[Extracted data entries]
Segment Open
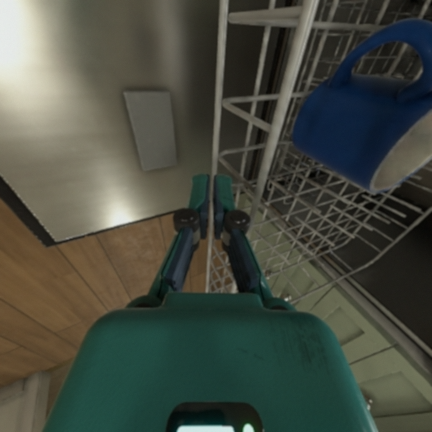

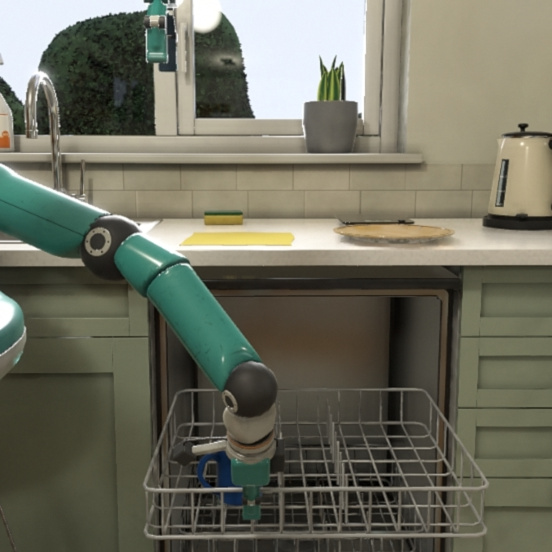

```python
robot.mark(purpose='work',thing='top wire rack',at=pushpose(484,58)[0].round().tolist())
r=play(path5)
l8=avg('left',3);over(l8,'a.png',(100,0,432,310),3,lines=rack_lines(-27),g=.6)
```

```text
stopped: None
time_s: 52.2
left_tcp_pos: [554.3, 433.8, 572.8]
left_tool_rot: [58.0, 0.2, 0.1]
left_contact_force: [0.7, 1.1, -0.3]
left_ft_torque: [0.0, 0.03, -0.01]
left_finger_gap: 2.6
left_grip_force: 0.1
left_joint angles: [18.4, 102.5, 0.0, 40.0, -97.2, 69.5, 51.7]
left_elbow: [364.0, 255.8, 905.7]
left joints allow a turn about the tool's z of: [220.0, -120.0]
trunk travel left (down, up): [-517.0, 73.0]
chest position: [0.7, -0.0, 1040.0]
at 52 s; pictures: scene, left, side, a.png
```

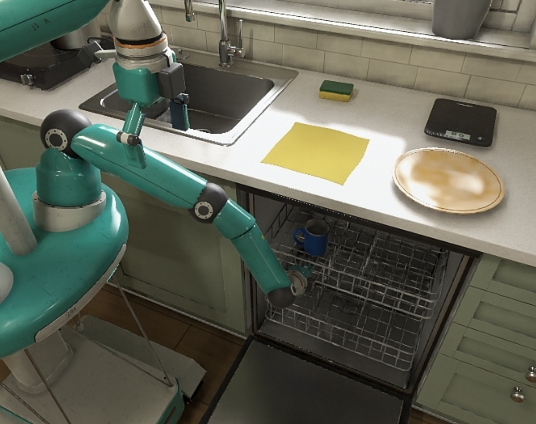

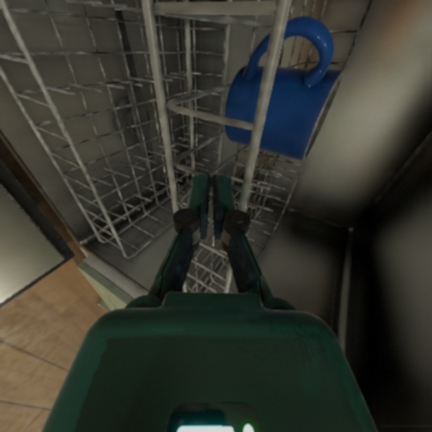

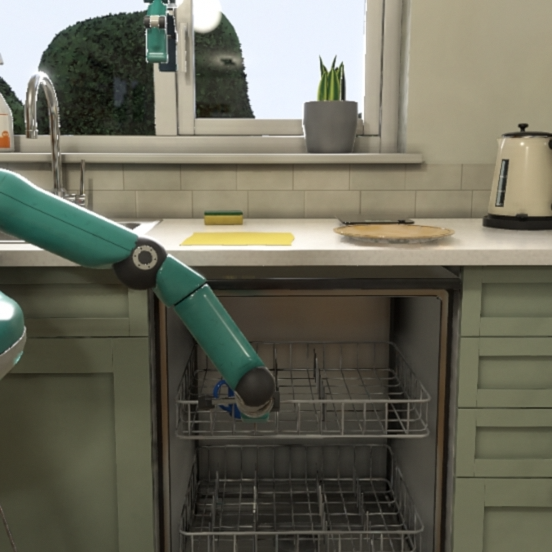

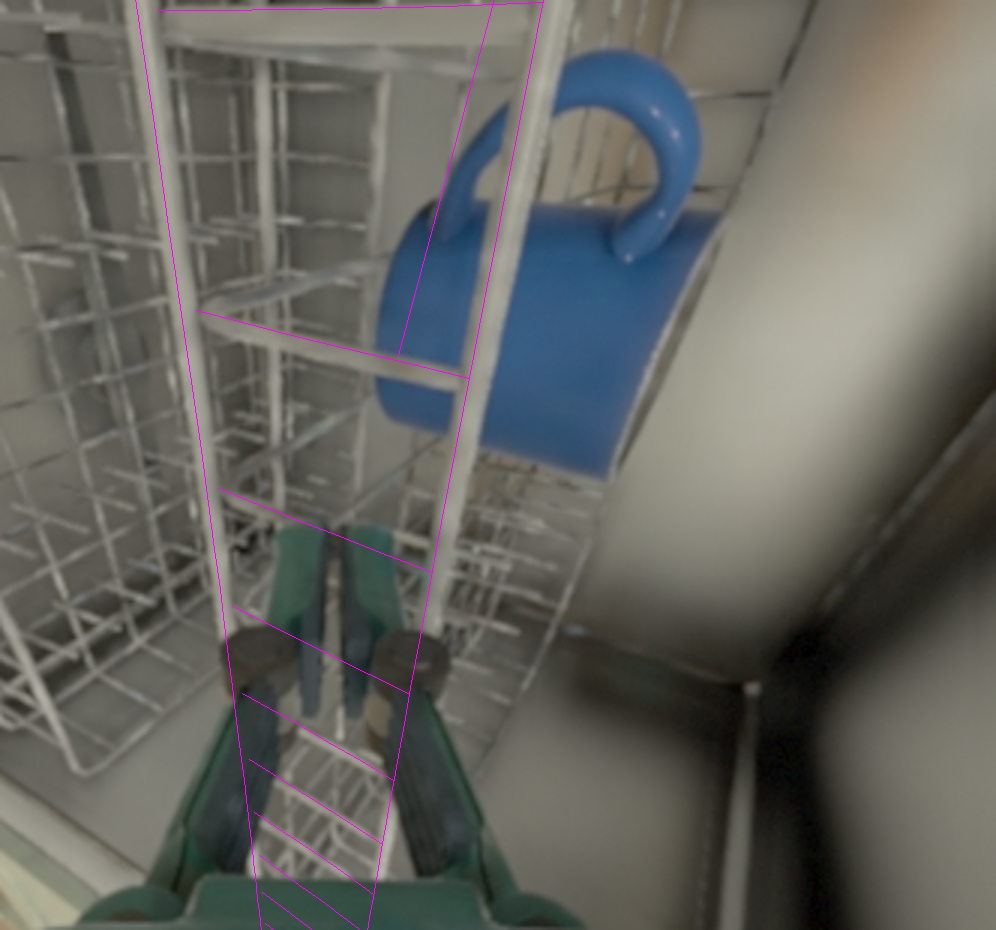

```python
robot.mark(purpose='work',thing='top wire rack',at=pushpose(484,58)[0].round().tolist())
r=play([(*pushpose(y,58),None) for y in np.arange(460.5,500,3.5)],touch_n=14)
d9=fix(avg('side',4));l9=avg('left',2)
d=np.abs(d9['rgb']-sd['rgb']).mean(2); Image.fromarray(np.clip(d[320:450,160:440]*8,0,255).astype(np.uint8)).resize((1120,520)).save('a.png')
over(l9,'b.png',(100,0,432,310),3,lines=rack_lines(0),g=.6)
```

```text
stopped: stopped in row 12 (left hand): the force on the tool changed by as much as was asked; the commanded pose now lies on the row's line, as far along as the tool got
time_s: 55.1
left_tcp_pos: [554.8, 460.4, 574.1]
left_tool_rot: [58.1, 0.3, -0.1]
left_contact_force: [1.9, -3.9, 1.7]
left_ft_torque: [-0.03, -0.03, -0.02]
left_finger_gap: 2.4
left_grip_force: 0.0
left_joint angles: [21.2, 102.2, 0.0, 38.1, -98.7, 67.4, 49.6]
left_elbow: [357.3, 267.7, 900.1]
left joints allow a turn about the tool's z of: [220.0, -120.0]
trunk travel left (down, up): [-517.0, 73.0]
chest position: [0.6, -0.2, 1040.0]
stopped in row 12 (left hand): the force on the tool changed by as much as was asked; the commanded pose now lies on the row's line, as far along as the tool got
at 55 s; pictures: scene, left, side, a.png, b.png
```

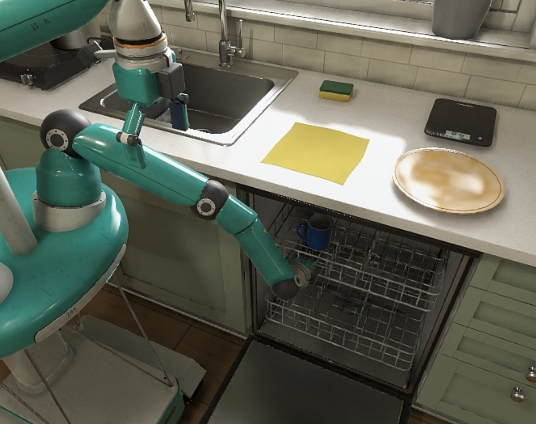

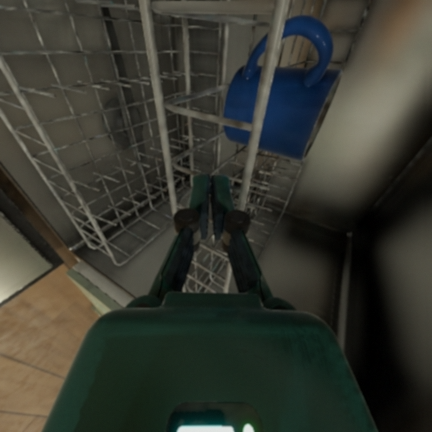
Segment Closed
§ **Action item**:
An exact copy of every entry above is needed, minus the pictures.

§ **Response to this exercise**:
```python
robot.mark(purpose='work',thing='top wire rack',at=pushpose(484,58)[0].round().tolist())
r=play(path5)
l8=avg('left',3);over(l8,'a.png',(100,0,432,310),3,lines=rack_lines(-27),g=.6)
```

```text
stopped: None
time_s: 52.2
left_tcp_pos: [554.3, 433.8, 572.8]
left_tool_rot: [58.0, 0.2, 0.1]
left_contact_force: [0.7, 1.1, -0.3]
left_ft_torque: [0.0, 0.03, -0.01]
left_finger_gap: 2.6
left_grip_force: 0.1
left_joint angles: [18.4, 102.5, 0.0, 40.0, -97.2, 69.5, 51.7]
left_elbow: [364.0, 255.8, 905.7]
left joints allow a turn about the tool's z of: [220.0, -120.0]
trunk travel left (down, up): [-517.0, 73.0]
chest position: [0.7, -0.0, 1040.0]
at 52 s; pictures: scene, left, side, a.png
```





```python
robot.mark(purpose='work',thing='top wire rack',at=pushpose(484,58)[0].round().tolist())
r=play([(*pushpose(y,58),None) for y in np.arange(460.5,500,3.5)],touch_n=14)
d9=fix(avg('side',4));l9=avg('left',2)
d=np.abs(d9['rgb']-sd['rgb']).mean(2); Image.fromarray(np.clip(d[320:450,160:440]*8,0,255).astype(np.uint8)).resize((1120,520)).save('a.png')
over(l9,'b.png',(100,0,432,310),3,lines=rack_lines(0),g=.6)
```

```text
stopped: stopped in row 12 (left hand): the force on the tool changed by as much as was asked; the commanded pose now lies on the row's line, as far along as the tool got
time_s: 55.1
left_tcp_pos: [554.8, 460.4, 574.1]
left_tool_rot: [58.1, 0.3, -0.1]
left_contact_force: [1.9, -3.9, 1.7]
left_ft_torque: [-0.03, -0.03, -0.02]
left_finger_gap: 2.4
left_grip_force: 0.0
left_joint angles: [21.2, 102.2, 0.0, 38.1, -98.7, 67.4, 49.6]
left_elbow: [357.3, 267.7, 900.1]
left joints allow a turn about the tool's z of: [220.0, -120.0]
trunk travel left (down, up): [-517.0, 73.0]
chest position: [0.6, -0.2, 1040.0]
stopped in row 12 (left hand): the force on the tool changed by as much as was asked; the commanded pose now lies on the row's line, as far along as the tool got
at 55 s; pictures: scene, left, side, a.png, b.png
```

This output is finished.